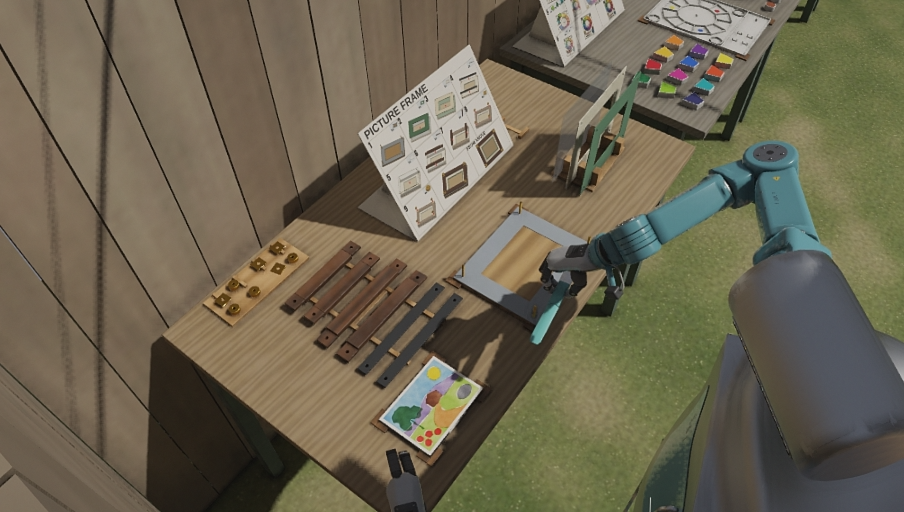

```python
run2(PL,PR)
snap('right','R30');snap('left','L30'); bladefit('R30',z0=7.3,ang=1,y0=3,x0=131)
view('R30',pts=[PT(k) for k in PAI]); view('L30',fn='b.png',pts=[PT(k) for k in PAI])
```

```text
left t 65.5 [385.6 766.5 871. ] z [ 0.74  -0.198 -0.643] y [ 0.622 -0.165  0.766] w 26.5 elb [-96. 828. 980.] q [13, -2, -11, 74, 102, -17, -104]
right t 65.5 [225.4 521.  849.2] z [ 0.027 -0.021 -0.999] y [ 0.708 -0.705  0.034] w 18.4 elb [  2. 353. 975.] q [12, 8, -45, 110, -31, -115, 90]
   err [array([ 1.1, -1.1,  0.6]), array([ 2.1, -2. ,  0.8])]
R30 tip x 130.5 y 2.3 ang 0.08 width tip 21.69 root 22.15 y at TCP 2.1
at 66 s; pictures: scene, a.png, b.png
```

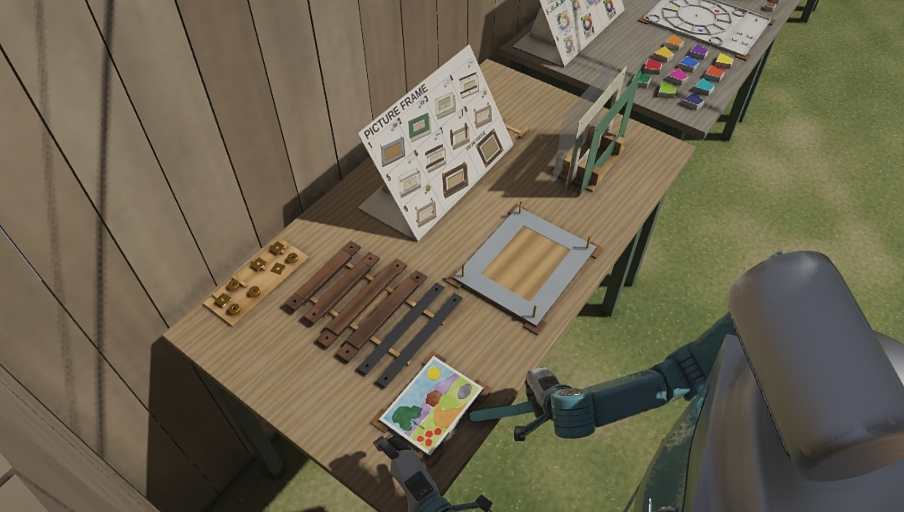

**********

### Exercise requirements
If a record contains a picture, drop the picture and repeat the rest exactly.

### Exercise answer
```python
run2(PL,PR)
snap('right','R30');snap('left','L30'); bladefit('R30',z0=7.3,ang=1,y0=3,x0=131)
view('R30',pts=[PT(k) for k in PAI]); view('L30',fn='b.png',pts=[PT(k) for k in PAI])
```

```text
left t 65.5 [385.6 766.5 871. ] z [ 0.74  -0.198 -0.643] y [ 0.622 -0.165  0.766] w 26.5 elb [-96. 828. 980.] q [13, -2, -11, 74, 102, -17, -104]
right t 65.5 [225.4 521.  849.2] z [ 0.027 -0.021 -0.999] y [ 0.708 -0.705  0.034] w 18.4 elb [  2. 353. 975.] q [12, 8, -45, 110, -31, -115, 90]
   err [array([ 1.1, -1.1,  0.6]), array([ 2.1, -2. ,  0.8])]
R30 tip x 130.5 y 2.3 ang 0.08 width tip 21.69 root 22.15 y at TCP 2.1
at 66 s; pictures: scene, a.png, b.png
```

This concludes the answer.